Another issue is the language. When a group of people speaking the same language are confined to a region, they tend to put their own spin on the language. This might interfere with the teaching of American Sign Language in the town.

“There are a lot of different signs for one word. The town might have its own dialect. They have to be careful,” said Ana Martinez, vice president of the sign language club at Guilford.

Started last semester, the club was formed for its members to learn sign language together. ‘ They meet every Wednesday at 8 p.m. in Founders to hold a lesson taught by one of the members. In their study of sign language, they have found that many people do not have much respect for it.

“It will be interesting to see,” said Madeleine Pope, club president, “if the country will take {the town} seriously.”

Isolation is another worry. Many deaf people in America are beginning to use things like cochlear implants to improve their hearing, and new technology makes it possible for early detection of hearing loss. ‘ People living in Laurent may be missing out on such opportunities.

“I understand the desire to be around people like ourselves … but I don’t think it’s very wise,” said Todd Houston, executive director of the Alexander Graham Bell Association for the Deaf and Hard of Hearing to the New York Times. ‘ “This is a little bit of circling-the-wagons mentality, if you ask me.”
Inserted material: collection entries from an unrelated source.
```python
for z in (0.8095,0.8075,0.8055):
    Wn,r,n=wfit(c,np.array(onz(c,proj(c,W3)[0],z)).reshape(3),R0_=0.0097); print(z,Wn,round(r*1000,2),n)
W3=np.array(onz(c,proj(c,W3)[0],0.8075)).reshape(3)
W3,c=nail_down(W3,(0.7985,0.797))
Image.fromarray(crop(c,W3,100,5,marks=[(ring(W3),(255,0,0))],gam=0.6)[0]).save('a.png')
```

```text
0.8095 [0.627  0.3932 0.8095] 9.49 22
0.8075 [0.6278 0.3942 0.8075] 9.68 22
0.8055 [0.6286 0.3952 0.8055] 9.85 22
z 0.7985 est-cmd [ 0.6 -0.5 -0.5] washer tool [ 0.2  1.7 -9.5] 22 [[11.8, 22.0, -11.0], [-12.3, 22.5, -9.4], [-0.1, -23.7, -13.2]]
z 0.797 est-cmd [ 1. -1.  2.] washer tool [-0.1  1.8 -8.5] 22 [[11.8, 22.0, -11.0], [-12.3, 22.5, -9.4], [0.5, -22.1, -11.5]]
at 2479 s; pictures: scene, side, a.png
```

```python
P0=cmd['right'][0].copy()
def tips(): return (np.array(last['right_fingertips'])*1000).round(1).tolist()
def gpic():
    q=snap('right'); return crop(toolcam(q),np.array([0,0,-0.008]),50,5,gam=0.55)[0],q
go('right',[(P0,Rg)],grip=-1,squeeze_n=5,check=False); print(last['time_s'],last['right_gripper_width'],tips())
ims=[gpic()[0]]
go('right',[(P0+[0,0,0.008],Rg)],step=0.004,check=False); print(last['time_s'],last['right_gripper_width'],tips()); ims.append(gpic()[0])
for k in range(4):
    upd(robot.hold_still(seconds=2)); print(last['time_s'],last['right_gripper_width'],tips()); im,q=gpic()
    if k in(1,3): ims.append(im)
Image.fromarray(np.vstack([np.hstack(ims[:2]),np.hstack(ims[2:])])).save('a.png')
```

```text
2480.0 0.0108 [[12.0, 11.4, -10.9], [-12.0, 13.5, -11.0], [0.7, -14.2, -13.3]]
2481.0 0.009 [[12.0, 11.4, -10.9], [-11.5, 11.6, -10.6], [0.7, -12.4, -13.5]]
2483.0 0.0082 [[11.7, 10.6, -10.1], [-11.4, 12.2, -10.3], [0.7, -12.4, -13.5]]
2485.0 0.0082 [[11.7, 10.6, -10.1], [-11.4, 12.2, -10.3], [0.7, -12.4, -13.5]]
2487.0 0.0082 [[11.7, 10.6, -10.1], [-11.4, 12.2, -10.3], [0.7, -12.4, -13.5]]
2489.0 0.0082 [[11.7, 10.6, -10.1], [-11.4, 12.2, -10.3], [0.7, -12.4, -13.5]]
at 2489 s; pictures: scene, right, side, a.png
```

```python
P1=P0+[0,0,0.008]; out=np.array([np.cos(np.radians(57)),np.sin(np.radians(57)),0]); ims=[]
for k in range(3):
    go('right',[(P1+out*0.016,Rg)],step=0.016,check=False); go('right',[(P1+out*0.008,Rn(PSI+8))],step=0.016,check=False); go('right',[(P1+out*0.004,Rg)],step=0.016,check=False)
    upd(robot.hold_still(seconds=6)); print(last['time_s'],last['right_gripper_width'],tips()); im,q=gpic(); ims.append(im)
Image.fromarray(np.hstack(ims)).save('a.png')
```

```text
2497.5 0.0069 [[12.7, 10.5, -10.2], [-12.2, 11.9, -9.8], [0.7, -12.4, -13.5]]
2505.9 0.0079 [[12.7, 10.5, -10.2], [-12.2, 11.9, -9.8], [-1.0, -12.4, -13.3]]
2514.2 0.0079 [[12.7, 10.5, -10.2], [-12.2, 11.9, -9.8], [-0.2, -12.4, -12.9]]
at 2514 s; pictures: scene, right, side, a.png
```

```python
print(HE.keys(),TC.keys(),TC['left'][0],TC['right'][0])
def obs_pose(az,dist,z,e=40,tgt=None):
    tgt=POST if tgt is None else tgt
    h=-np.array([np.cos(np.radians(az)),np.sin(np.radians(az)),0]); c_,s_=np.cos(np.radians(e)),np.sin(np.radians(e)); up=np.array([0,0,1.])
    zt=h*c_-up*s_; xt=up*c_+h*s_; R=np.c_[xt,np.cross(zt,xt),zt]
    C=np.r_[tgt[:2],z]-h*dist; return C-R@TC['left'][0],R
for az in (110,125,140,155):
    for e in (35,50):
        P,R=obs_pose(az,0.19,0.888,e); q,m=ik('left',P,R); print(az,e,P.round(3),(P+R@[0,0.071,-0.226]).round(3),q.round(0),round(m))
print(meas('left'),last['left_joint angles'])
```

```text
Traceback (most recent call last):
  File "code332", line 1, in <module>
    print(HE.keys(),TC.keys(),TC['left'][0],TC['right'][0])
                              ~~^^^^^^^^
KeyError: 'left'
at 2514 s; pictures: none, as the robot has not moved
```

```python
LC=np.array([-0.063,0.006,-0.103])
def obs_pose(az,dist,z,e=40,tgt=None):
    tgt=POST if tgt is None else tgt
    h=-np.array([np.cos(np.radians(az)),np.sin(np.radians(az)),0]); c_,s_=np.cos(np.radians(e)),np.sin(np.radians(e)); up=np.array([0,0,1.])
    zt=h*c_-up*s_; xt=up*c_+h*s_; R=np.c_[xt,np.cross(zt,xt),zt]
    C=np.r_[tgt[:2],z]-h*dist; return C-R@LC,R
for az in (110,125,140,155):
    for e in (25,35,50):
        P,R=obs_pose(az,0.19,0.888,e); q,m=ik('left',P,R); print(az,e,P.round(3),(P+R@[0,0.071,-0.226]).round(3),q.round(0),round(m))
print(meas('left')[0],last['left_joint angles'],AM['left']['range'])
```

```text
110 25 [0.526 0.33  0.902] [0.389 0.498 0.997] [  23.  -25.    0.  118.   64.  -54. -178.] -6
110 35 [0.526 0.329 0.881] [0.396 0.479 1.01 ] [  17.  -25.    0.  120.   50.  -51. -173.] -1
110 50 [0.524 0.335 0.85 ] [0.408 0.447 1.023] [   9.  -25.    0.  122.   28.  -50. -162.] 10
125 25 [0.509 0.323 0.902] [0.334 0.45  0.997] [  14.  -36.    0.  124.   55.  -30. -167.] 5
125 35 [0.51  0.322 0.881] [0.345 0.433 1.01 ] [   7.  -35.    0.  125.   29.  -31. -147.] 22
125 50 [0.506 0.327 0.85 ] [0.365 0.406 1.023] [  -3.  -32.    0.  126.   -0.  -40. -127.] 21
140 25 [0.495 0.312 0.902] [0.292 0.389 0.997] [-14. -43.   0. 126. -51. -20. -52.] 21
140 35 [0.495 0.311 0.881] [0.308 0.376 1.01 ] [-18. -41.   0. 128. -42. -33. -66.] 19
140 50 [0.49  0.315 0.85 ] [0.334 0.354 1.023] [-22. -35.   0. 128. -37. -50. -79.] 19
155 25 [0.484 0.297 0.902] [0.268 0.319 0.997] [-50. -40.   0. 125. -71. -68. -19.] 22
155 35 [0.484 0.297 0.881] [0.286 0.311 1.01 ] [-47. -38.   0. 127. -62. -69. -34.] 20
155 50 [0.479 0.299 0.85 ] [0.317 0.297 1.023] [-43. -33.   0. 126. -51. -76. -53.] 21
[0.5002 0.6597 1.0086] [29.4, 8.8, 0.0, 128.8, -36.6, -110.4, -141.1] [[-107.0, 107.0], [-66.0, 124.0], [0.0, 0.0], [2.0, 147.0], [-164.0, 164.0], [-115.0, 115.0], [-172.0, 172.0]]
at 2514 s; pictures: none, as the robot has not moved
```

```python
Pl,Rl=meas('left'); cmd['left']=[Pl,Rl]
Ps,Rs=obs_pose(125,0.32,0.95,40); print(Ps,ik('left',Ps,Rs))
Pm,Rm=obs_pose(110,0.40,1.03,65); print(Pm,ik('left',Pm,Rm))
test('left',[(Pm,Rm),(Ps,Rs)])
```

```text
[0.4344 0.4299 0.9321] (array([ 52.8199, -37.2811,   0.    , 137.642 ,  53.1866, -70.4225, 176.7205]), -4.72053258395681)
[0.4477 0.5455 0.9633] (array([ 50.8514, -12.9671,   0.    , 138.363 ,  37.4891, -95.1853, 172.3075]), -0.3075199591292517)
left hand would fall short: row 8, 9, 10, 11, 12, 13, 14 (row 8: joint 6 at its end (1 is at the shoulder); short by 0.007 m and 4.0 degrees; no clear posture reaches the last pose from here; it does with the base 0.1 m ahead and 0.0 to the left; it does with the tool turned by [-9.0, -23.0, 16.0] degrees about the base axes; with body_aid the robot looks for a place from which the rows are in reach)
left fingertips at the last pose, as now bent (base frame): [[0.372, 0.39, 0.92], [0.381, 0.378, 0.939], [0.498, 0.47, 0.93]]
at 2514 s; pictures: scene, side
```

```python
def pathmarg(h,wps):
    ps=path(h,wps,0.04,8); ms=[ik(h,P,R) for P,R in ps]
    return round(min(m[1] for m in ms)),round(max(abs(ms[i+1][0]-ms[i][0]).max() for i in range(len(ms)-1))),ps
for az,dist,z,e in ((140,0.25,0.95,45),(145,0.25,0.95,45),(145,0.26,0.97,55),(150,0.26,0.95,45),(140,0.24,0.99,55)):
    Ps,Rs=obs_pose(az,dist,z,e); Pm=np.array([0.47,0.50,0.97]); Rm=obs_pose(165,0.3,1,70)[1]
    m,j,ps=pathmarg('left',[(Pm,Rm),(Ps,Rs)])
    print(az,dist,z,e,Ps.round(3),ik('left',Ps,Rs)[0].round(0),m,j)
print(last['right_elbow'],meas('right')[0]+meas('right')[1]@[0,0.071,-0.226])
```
But Miller believes that for people who are comfortable with their lack of hearing, Laurent will be a wonderful place to interact with others on the sign language level. Some are not eligible for things like cochlear implants, and others simply do not want them.

“I do not want one for myself,” he told the New York Times. “I am very happy being deaf. To me, this is like asking a black or Asian person if he/she would take a pill to turn into a white person.”

Planning sessions for the town took place all last week and will continue throughout the spring, until phase one of the town-building of residential homes begins.